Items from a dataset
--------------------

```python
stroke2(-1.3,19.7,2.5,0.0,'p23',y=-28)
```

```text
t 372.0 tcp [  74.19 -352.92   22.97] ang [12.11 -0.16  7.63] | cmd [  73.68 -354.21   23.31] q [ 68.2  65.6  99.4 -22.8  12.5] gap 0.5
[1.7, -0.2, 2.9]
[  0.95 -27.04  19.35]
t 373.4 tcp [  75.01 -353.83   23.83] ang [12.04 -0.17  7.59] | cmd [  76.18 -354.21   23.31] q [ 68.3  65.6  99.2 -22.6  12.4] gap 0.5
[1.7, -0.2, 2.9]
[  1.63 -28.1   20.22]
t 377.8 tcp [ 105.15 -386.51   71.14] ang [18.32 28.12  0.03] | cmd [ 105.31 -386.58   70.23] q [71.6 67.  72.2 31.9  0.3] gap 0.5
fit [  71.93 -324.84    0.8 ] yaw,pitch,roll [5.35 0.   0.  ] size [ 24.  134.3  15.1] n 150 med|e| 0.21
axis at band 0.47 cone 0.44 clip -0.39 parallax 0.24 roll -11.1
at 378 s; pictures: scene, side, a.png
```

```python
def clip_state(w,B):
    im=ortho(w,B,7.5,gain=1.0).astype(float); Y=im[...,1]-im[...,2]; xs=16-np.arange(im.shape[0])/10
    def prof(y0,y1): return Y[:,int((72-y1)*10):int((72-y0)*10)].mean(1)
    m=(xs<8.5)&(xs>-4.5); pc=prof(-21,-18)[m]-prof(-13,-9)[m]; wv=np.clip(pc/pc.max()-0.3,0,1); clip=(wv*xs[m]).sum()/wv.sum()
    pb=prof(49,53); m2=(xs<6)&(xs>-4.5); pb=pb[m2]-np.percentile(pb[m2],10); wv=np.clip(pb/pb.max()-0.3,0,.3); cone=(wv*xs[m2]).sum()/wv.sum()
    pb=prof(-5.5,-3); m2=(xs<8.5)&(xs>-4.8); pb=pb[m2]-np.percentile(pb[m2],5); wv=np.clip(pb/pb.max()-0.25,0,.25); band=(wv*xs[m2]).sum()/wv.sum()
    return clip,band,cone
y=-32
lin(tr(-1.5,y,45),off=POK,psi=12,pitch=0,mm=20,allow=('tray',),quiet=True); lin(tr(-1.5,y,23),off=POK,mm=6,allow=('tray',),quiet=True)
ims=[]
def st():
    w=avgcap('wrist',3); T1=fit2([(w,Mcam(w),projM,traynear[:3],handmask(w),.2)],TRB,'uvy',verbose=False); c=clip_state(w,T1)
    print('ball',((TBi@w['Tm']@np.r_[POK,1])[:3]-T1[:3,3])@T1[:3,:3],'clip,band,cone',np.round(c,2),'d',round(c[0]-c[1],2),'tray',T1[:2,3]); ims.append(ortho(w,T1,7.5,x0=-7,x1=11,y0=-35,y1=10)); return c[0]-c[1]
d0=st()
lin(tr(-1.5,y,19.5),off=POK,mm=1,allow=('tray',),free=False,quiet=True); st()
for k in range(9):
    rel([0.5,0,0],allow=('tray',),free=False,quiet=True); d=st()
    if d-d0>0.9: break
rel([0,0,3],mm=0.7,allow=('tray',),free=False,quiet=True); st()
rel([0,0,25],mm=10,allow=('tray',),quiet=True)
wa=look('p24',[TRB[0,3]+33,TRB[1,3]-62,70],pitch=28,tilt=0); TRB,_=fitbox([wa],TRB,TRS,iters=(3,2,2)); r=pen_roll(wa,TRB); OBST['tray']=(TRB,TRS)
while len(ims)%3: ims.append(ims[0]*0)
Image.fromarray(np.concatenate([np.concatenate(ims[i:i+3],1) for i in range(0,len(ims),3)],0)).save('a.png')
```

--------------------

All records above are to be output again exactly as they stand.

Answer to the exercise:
```python
stroke2(-1.3,19.7,2.5,0.0,'p23',y=-28)
```

```text
t 372.0 tcp [  74.19 -352.92   22.97] ang [12.11 -0.16  7.63] | cmd [  73.68 -354.21   23.31] q [ 68.2  65.6  99.4 -22.8  12.5] gap 0.5
[1.7, -0.2, 2.9]
[  0.95 -27.04  19.35]
t 373.4 tcp [  75.01 -353.83   23.83] ang [12.04 -0.17  7.59] | cmd [  76.18 -354.21   23.31] q [ 68.3  65.6  99.2 -22.6  12.4] gap 0.5
[1.7, -0.2, 2.9]
[  1.63 -28.1   20.22]
t 377.8 tcp [ 105.15 -386.51   71.14] ang [18.32 28.12  0.03] | cmd [ 105.31 -386.58   70.23] q [71.6 67.  72.2 31.9  0.3] gap 0.5
fit [  71.93 -324.84    0.8 ] yaw,pitch,roll [5.35 0.   0.  ] size [ 24.  134.3  15.1] n 150 med|e| 0.21
axis at band 0.47 cone 0.44 clip -0.39 parallax 0.24 roll -11.1
at 378 s; pictures: scene, side, a.png
```

```python
def clip_state(w,B):
    im=ortho(w,B,7.5,gain=1.0).astype(float); Y=im[...,1]-im[...,2]; xs=16-np.arange(im.shape[0])/10
    def prof(y0,y1): return Y[:,int((72-y1)*10):int((72-y0)*10)].mean(1)
    m=(xs<8.5)&(xs>-4.5); pc=prof(-21,-18)[m]-prof(-13,-9)[m]; wv=np.clip(pc/pc.max()-0.3,0,1); clip=(wv*xs[m]).sum()/wv.sum()
    pb=prof(49,53); m2=(xs<6)&(xs>-4.5); pb=pb[m2]-np.percentile(pb[m2],10); wv=np.clip(pb/pb.max()-0.3,0,.3); cone=(wv*xs[m2]).sum()/wv.sum()
    pb=prof(-5.5,-3); m2=(xs<8.5)&(xs>-4.8); pb=pb[m2]-np.percentile(pb[m2],5); wv=np.clip(pb/pb.max()-0.25,0,.25); band=(wv*xs[m2]).sum()/wv.sum()
    return clip,band,cone
y=-32
lin(tr(-1.5,y,45),off=POK,psi=12,pitch=0,mm=20,allow=('tray',),quiet=True); lin(tr(-1.5,y,23),off=POK,mm=6,allow=('tray',),quiet=True)
ims=[]
def st():
    w=avgcap('wrist',3); T1=fit2([(w,Mcam(w),projM,traynear[:3],handmask(w),.2)],TRB,'uvy',verbose=False); c=clip_state(w,T1)
    print('ball',((TBi@w['Tm']@np.r_[POK,1])[:3]-T1[:3,3])@T1[:3,:3],'clip,band,cone',np.round(c,2),'d',round(c[0]-c[1],2),'tray',T1[:2,3]); ims.append(ortho(w,T1,7.5,x0=-7,x1=11,y0=-35,y1=10)); return c[0]-c[1]
d0=st()
lin(tr(-1.5,y,19.5),off=POK,mm=1,allow=('tray',),free=False,quiet=True); st()
for k in range(9):
    rel([0.5,0,0],allow=('tray',),free=False,quiet=True); d=st()
    if d-d0>0.9: break
rel([0,0,3],mm=0.7,allow=('tray',),free=False,quiet=True); st()
rel([0,0,25],mm=10,allow=('tray',),quiet=True)
wa=look('p24',[TRB[0,3]+33,TRB[1,3]-62,70],pitch=28,tilt=0); TRB,_=fitbox([wa],TRB,TRS,iters=(3,2,2)); r=pen_roll(wa,TRB); OBST['tray']=(TRB,TRS)
while len(ims)%3: ims.append(ims[0]*0)
Image.fromarray(np.concatenate([np.concatenate(ims[i:i+3],1) for i in range(0,len(ims),3)],0)).save('a.png')
```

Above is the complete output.